A month later, a friend sent him a new lithograph of a bilingual inscription from a granite obelisk found at Philae in 1815. The Greek text showed it to be a priestly appeal to—interestingly enough—the children of the Ptolemy eulogized in the Rosetta Stone; their names were Ptolemy and Cleopatra. Champollion recognized the cartouche of this Ptolemy from the cartouche for the same name on the Rosetta Stone. And he observed that several of its hieroglyphs reappeared in the Cleopatra cartouche in positions that showed that the signs corresponded to sounds that the two names had in common. Thus, the first sign of Ptolemis, a square, was the fifth of Cleopatra, proving it to be /p/. The third sign of Ptolemis, a noose, was the fourth of Cleopatra, proving it to be /o/. A lion was the fourth sign of Ptolemis and the second of Cleopatra, proving it to be /1/. And the vulture that stood in the sixth position of Cleopatra also stood in the ninth, proving it to be /a/. The only irregularity was that the two words used different signs for their /t/’s; he regarded this as a case of homophony. Like Young, he considered the double feather in Ptolemis to be a single letter, the /i/.

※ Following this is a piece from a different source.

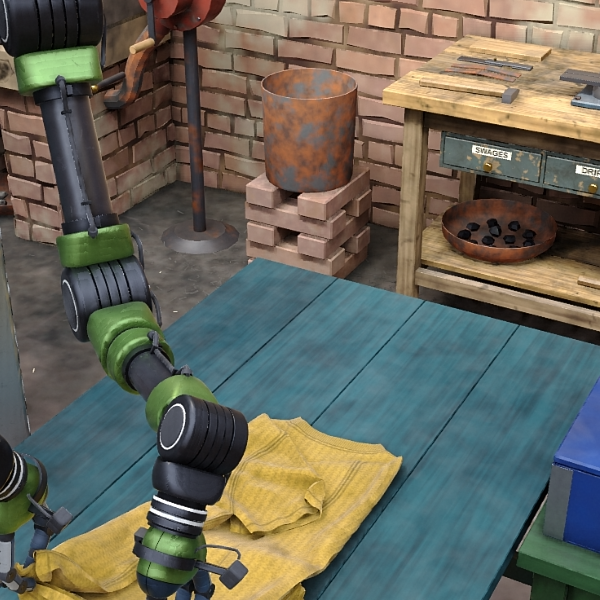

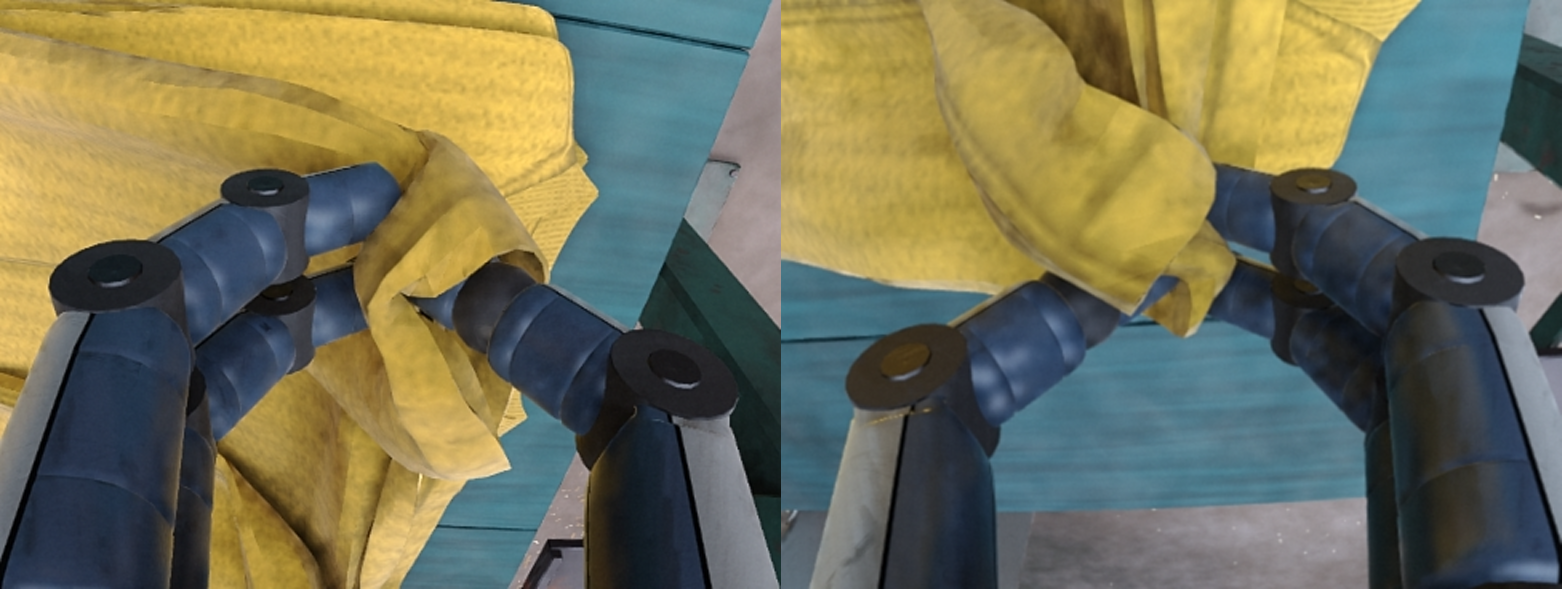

It was January, 1822. Within a few feverish months, the 31-year-old decipherer turned out an almost complete translation of the hieroglyphic names of rulers of Egypt from Alexander to Antoninus Pius. He derived the
sound-values of the other phonetic hieroglyphs by the cryptanalytic method—substituting known values, guessing at the names, and testing the presumed values elsewhere. But this solution, while undoubtedly correct, might have proved of only secondary importance had these alphabetic signs served only for foreign names and played no part in spelling out the native Egyptian tongue. Had he come this far only to face the same difficulty that Young had?
Champollion’s cross-checking of hieroglyphic sound-values in royal names
On September 14, 1822, he received some inscriptions from the colossal rock-hewn temple of Abu Simbel on the Nile. Unquestionably it antedated Graeco-Roman times. One inscription contained a cartouche with four signs: a circle with a dot in it, which represented the sun, a three-pronged sign whose meaning was unknown to him, and two occurrences of a sign like a shepherd’s crook that he knew from Ptolemis stood for /s/. Coptic had taught him that the sun was called “ra” or “re,” and the three-pronged sign occurred in a part of the Rosetta Stone hieroglyphics that appeared to represent the complex of Greek words meaning “be born” or “engender” that added up to “birthday.” The Coptic for this was “mīse,” and the four symbols could thus stand for “Ra-mise-s-s.” It flashed before him that he was reading the hieroglyphic form of one of the most famous of pharaonic names, “Ramses,” and that the name meant something like “child of the sun.” At the same moment his eye was caught by another cartouche, containing an ibis, known as a bird of the god Thoth, the three-pronged sign, and another shepherd’s crook /s/, and he realized in a dazzling instant that this was “Thutmose,” another well-known pharaonic name, which obviously meant “child of Thoth.”